Anton Bruckner (1824-1896) |
Mettendo giustamente da parte certe insignificanti, o quanto meno non fondamentali pagine per pianoforte e per organo l’origine della maggior produzione strumentale bruckneriana è da rintracciarsi nel fecondo biennio 1862/63, biennio in cui per l’appunto, si svolse il tirocinio del nostro Autore alla scuola del Kitzler.
Il lavoro strumentale di quegli anni evidenzia già un fortissimo scompenso quantitativo e qualitativo fra il genere cameristico ed il molto più preferito genere sinfonico.
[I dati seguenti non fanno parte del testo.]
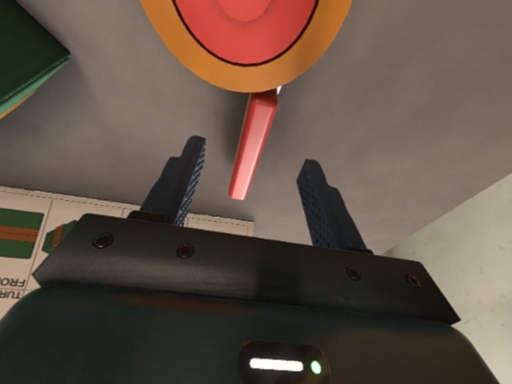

Si conoscono infatti un quartetto in do min. per archi (Edizione MWV der IBG, Vienna, 1960) e poi, trasmigrando quasi definitivamente al sinfonismo, una marcia in re min. per 2 flauti, 2 oboi, 2 clarinetti, 2 fagotti, 2 corni, 2 trombe, tromboni, archi e timpani (Edizione Göllerich III/2 29, 32) della quale esiste una riduzione per pianoforte di M. Auer, tre pezzi (mi bem. Magg. - mi min. - fa Magg.) con identico organico della marcia (Edizione Göllerich III/2 33, 60), l’Ouverture in sol min. per ottavino, flauto, 2 oboi, 2 clarinetti, 2 fagotti, 2 corni, 2 trombe, 3 tromboni, archi e timpani, (Edizione Universal, Vienna, 1921) ed infine la Sinfonia in fa min. per 2 flauti, 2 oboi, 2 clarinetti, 2 fagotti, 4 corni, 2 trombe, 3 tromboni, timpani ed archi (Edizione Göllerich III/2 61,124; il 2° movimento "Andante molto sostenuto" è invece edito dalla Universal, Vienna, 1921).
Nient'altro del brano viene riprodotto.